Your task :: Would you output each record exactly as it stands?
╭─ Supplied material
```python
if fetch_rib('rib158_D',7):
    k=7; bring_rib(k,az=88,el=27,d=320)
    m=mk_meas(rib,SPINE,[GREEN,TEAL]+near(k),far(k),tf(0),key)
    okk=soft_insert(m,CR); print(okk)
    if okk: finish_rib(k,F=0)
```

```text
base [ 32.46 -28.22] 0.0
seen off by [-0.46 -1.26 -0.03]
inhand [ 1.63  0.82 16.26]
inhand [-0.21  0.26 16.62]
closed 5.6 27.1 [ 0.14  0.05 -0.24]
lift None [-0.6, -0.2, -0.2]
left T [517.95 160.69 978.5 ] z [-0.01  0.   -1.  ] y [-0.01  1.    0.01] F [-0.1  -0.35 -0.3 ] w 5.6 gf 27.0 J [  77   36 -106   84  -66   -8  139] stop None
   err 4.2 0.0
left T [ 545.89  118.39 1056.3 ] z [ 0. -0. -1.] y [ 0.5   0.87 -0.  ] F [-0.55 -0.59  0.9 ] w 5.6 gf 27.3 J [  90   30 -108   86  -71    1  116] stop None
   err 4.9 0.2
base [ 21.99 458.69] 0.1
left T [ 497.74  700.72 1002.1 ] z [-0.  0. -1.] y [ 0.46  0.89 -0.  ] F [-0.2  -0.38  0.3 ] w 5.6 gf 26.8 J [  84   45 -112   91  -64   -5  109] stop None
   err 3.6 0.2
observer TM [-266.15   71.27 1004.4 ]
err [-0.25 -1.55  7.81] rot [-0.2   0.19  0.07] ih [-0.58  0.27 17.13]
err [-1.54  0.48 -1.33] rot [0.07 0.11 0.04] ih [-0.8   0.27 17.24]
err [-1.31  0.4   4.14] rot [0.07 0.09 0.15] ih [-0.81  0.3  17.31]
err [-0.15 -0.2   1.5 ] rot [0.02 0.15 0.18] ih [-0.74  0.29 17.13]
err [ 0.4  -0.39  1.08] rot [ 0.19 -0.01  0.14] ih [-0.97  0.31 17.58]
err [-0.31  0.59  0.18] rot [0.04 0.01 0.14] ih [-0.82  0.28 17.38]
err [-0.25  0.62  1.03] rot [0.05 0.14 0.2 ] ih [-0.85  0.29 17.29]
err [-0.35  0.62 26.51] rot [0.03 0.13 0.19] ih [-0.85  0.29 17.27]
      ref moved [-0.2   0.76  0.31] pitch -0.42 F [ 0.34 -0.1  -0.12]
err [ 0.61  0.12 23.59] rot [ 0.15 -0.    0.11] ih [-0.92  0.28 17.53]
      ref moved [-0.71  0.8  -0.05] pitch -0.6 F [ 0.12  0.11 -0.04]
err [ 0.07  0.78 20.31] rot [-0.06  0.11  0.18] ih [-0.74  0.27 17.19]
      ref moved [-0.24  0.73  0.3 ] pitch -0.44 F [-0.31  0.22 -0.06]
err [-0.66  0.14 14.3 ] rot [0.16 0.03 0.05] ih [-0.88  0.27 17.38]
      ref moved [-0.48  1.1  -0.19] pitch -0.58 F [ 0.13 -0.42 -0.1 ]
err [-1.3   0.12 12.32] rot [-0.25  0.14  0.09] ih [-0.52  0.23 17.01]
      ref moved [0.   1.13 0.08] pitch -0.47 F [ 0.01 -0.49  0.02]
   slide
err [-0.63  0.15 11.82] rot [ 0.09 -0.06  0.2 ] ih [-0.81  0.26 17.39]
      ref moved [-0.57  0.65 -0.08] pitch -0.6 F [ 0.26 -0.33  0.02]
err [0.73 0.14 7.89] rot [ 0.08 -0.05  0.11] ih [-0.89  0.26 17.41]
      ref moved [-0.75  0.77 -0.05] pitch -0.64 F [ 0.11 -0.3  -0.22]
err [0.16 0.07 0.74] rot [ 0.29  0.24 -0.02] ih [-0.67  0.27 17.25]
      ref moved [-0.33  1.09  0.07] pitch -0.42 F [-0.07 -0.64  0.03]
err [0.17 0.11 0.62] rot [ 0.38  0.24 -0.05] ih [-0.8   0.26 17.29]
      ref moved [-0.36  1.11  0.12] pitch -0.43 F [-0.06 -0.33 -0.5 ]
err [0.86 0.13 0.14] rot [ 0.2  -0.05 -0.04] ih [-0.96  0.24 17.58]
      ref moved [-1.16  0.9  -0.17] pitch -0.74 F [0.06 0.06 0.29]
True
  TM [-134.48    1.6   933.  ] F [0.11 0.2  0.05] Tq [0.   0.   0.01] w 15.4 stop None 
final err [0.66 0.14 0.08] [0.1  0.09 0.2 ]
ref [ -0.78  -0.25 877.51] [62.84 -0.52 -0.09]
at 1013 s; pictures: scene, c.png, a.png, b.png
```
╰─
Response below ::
```python
if fetch_rib('rib158_D',7):
    k=7; bring_rib(k,az=88,el=27,d=320)
    m=mk_meas(rib,SPINE,[GREEN,TEAL]+near(k),far(k),tf(0),key)
    okk=soft_insert(m,CR); print(okk)
    if okk: finish_rib(k,F=0)
```

```text
base [ 32.46 -28.22] 0.0
seen off by [-0.46 -1.26 -0.03]
inhand [ 1.63  0.82 16.26]
inhand [-0.21  0.26 16.62]
closed 5.6 27.1 [ 0.14  0.05 -0.24]
lift None [-0.6, -0.2, -0.2]
left T [517.95 160.69 978.5 ] z [-0.01  0.   -1.  ] y [-0.01  1.    0.01] F [-0.1  -0.35 -0.3 ] w 5.6 gf 27.0 J [  77   36 -106   84  -66   -8  139] stop None
   err 4.2 0.0
left T [ 545.89  118.39 1056.3 ] z [ 0. -0. -1.] y [ 0.5   0.87 -0.  ] F [-0.55 -0.59  0.9 ] w 5.6 gf 27.3 J [  90   30 -108   86  -71    1  116] stop None
   err 4.9 0.2
base [ 21.99 458.69] 0.1
left T [ 497.74  700.72 1002.1 ] z [-0.  0. -1.] y [ 0.46  0.89 -0.  ] F [-0.2  -0.38  0.3 ] w 5.6 gf 26.8 J [  84   45 -112   91  -64   -5  109] stop None
   err 3.6 0.2
observer TM [-266.15   71.27 1004.4 ]
err [-0.25 -1.55  7.81] rot [-0.2   0.19  0.07] ih [-0.58  0.27 17.13]
err [-1.54  0.48 -1.33] rot [0.07 0.11 0.04] ih [-0.8   0.27 17.24]
err [-1.31  0.4   4.14] rot [0.07 0.09 0.15] ih [-0.81  0.3  17.31]
err [-0.15 -0.2   1.5 ] rot [0.02 0.15 0.18] ih [-0.74  0.29 17.13]
err [ 0.4  -0.39  1.08] rot [ 0.19 -0.01  0.14] ih [-0.97  0.31 17.58]
err [-0.31  0.59  0.18] rot [0.04 0.01 0.14] ih [-0.82  0.28 17.38]
err [-0.25  0.62  1.03] rot [0.05 0.14 0.2 ] ih [-0.85  0.29 17.29]
err [-0.35  0.62 26.51] rot [0.03 0.13 0.19] ih [-0.85  0.29 17.27]
      ref moved [-0.2   0.76  0.31] pitch -0.42 F [ 0.34 -0.1  -0.12]
err [ 0.61  0.12 23.59] rot [ 0.15 -0.    0.11] ih [-0.92  0.28 17.53]
      ref moved [-0.71  0.8  -0.05] pitch -0.6 F [ 0.12  0.11 -0.04]
err [ 0.07  0.78 20.31] rot [-0.06  0.11  0.18] ih [-0.74  0.27 17.19]
      ref moved [-0.24  0.73  0.3 ] pitch -0.44 F [-0.31  0.22 -0.06]
err [-0.66  0.14 14.3 ] rot [0.16 0.03 0.05] ih [-0.88  0.27 17.38]
      ref moved [-0.48  1.1  -0.19] pitch -0.58 F [ 0.13 -0.42 -0.1 ]
err [-1.3   0.12 12.32] rot [-0.25  0.14  0.09] ih [-0.52  0.23 17.01]
      ref moved [0.   1.13 0.08] pitch -0.47 F [ 0.01 -0.49  0.02]
   slide
err [-0.63  0.15 11.82] rot [ 0.09 -0.06  0.2 ] ih [-0.81  0.26 17.39]
      ref moved [-0.57  0.65 -0.08] pitch -0.6 F [ 0.26 -0.33  0.02]
err [0.73 0.14 7.89] rot [ 0.08 -0.05  0.11] ih [-0.89  0.26 17.41]
      ref moved [-0.75  0.77 -0.05] pitch -0.64 F [ 0.11 -0.3  -0.22]
err [0.16 0.07 0.74] rot [ 0.29  0.24 -0.02] ih [-0.67  0.27 17.25]
      ref moved [-0.33  1.09  0.07] pitch -0.42 F [-0.07 -0.64  0.03]
err [0.17 0.11 0.62] rot [ 0.38  0.24 -0.05] ih [-0.8   0.26 17.29]
      ref moved [-0.36  1.11  0.12] pitch -0.43 F [-0.06 -0.33 -0.5 ]
err [0.86 0.13 0.14] rot [ 0.2  -0.05 -0.04] ih [-0.96  0.24 17.58]
      ref moved [-1.16  0.9  -0.17] pitch -0.74 F [0.06 0.06 0.29]
True
  TM [-134.48    1.6   933.  ] F [0.11 0.2  0.05] Tq [0.   0.   0.01] w 15.4 stop None 
final err [0.66 0.14 0.08] [0.1  0.09 0.2 ]
ref [ -0.78  -0.25 877.51] [62.84 -0.52 -0.09]
at 1013 s; pictures: scene, c.png, a.png, b.png
```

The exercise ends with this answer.